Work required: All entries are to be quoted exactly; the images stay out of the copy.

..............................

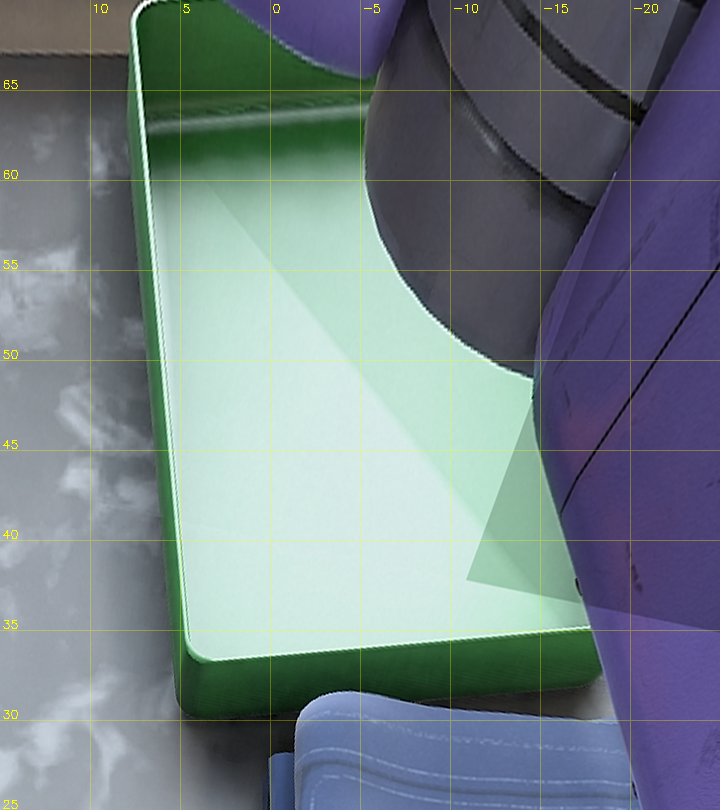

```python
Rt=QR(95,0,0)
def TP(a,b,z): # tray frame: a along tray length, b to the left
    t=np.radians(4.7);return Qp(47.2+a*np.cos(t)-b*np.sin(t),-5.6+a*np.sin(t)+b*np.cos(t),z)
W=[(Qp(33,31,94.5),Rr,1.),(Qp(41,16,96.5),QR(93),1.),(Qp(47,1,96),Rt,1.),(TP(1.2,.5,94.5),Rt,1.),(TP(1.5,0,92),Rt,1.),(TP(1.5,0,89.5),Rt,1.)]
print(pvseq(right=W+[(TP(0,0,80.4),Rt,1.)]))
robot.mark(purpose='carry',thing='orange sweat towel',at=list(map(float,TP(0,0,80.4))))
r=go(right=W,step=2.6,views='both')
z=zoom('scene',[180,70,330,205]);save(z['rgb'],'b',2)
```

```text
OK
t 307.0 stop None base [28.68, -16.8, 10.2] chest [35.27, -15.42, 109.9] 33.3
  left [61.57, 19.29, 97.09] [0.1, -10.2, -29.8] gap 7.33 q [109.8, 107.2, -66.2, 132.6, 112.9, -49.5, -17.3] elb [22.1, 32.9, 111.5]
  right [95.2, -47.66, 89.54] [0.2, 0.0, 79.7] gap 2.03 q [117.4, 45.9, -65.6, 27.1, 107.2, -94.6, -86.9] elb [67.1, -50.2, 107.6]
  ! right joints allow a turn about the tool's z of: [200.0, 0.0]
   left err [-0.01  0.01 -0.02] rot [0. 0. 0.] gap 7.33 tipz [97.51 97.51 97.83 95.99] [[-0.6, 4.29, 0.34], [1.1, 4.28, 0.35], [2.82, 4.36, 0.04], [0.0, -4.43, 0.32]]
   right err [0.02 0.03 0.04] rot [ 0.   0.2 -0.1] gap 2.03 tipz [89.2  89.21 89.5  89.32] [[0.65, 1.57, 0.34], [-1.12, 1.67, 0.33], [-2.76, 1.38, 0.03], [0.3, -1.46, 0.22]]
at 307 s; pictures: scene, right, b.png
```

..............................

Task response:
```python
Rt=QR(95,0,0)
def TP(a,b,z): # tray frame: a along tray length, b to the left
    t=np.radians(4.7);return Qp(47.2+a*np.cos(t)-b*np.sin(t),-5.6+a*np.sin(t)+b*np.cos(t),z)
W=[(Qp(33,31,94.5),Rr,1.),(Qp(41,16,96.5),QR(93),1.),(Qp(47,1,96),Rt,1.),(TP(1.2,.5,94.5),Rt,1.),(TP(1.5,0,92),Rt,1.),(TP(1.5,0,89.5),Rt,1.)]
print(pvseq(right=W+[(TP(0,0,80.4),Rt,1.)]))
robot.mark(purpose='carry',thing='orange sweat towel',at=list(map(float,TP(0,0,80.4))))
r=go(right=W,step=2.6,views='both')
z=zoom('scene',[180,70,330,205]);save(z['rgb'],'b',2)
```

```text
OK
t 307.0 stop None base [28.68, -16.8, 10.2] chest [35.27, -15.42, 109.9] 33.3
  left [61.57, 19.29, 97.09] [0.1, -10.2, -29.8] gap 7.33 q [109.8, 107.2, -66.2, 132.6, 112.9, -49.5, -17.3] elb [22.1, 32.9, 111.5]
  right [95.2, -47.66, 89.54] [0.2, 0.0, 79.7] gap 2.03 q [117.4, 45.9, -65.6, 27.1, 107.2, -94.6, -86.9] elb [67.1, -50.2, 107.6]
  ! right joints allow a turn about the tool's z of: [200.0, 0.0]
   left err [-0.01  0.01 -0.02] rot [0. 0. 0.] gap 7.33 tipz [97.51 97.51 97.83 95.99] [[-0.6, 4.29, 0.34], [1.1, 4.28, 0.35], [2.82, 4.36, 0.04], [0.0, -4.43, 0.32]]
   right err [0.02 0.03 0.04] rot [ 0.   0.2 -0.1] gap 2.03 tipz [89.2  89.21 89.5  89.32] [[0.65, 1.57, 0.34], [-1.12, 1.67, 0.33], [-2.76, 1.38, 0.03], [0.3, -1.46, 0.22]]
at 307 s; pictures: scene, right, b.png
```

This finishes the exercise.